"As we live our precarious lives on the brink of the void, constantly coming closer to a state of nonbeing, we are all too often aware of our fragility.” ― Iris Murdoch, author, “Nuns and Soldiers”
This Ash Wednesday, I will perform one of the most poignant, and kind of strange, but oh so powerful, ministerial rituals. I’ll take my forefinger, dip it into a bowl of ash made of burnt palms from last year’s Palm Sunday service, and then I will make a gray and dusty cross upon someone’s forehead. Then I will recite aloud this simple declaration, this truth that no one escapes, that everyone faces into, as very mortal mortals.
“Remember that thou art dust, and unto dust thou shalt return.”

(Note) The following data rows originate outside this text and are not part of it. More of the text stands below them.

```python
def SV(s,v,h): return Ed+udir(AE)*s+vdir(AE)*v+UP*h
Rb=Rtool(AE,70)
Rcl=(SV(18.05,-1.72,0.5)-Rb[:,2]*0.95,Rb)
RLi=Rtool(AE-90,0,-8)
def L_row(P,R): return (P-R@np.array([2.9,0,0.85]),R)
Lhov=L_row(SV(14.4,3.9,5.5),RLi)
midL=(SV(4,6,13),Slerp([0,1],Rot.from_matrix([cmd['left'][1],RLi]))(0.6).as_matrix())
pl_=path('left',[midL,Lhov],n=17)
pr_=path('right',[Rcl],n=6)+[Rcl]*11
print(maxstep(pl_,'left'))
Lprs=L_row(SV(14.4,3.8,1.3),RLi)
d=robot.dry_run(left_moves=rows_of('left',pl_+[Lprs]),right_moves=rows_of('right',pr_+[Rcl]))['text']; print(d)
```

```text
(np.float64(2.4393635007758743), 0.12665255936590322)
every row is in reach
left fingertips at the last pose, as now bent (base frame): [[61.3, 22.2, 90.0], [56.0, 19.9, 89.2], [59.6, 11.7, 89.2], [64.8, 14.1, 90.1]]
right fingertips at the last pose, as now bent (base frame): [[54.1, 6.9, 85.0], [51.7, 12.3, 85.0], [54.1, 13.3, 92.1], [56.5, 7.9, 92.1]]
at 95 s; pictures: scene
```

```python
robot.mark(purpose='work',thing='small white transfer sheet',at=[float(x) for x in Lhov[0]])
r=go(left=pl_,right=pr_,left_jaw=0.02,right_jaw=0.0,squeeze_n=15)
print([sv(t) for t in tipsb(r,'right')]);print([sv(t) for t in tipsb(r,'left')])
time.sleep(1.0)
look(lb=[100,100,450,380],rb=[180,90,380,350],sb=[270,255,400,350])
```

This is the notion that we come from the earth and one day we will all return to the earth. The recognition that like Adam and Eve, God shapes us from the primordial stuff of life at its most basic level, and then we are born, and then at death, we go back to that very same state. Dirt to dirt. And maybe stardust too, stardust to stardust, the ingredient all life is created from by our God of the stars above and the earth below and everything in between.
As a pastor I’ve dealt with the dust and dustiness of human death for a long time. I remember the first time I was asked to actually help spread the ashes of someone who had died. I learned that these really aren’t ashes in a way, more like coarse sand, with larger bits too, of bone. I hope that doesn’t come across as ghoulish but, in a way, I think it’s a good thing to learn about the reality that when our soul departs and goes back to God, the remnants left behind are pretty simple really.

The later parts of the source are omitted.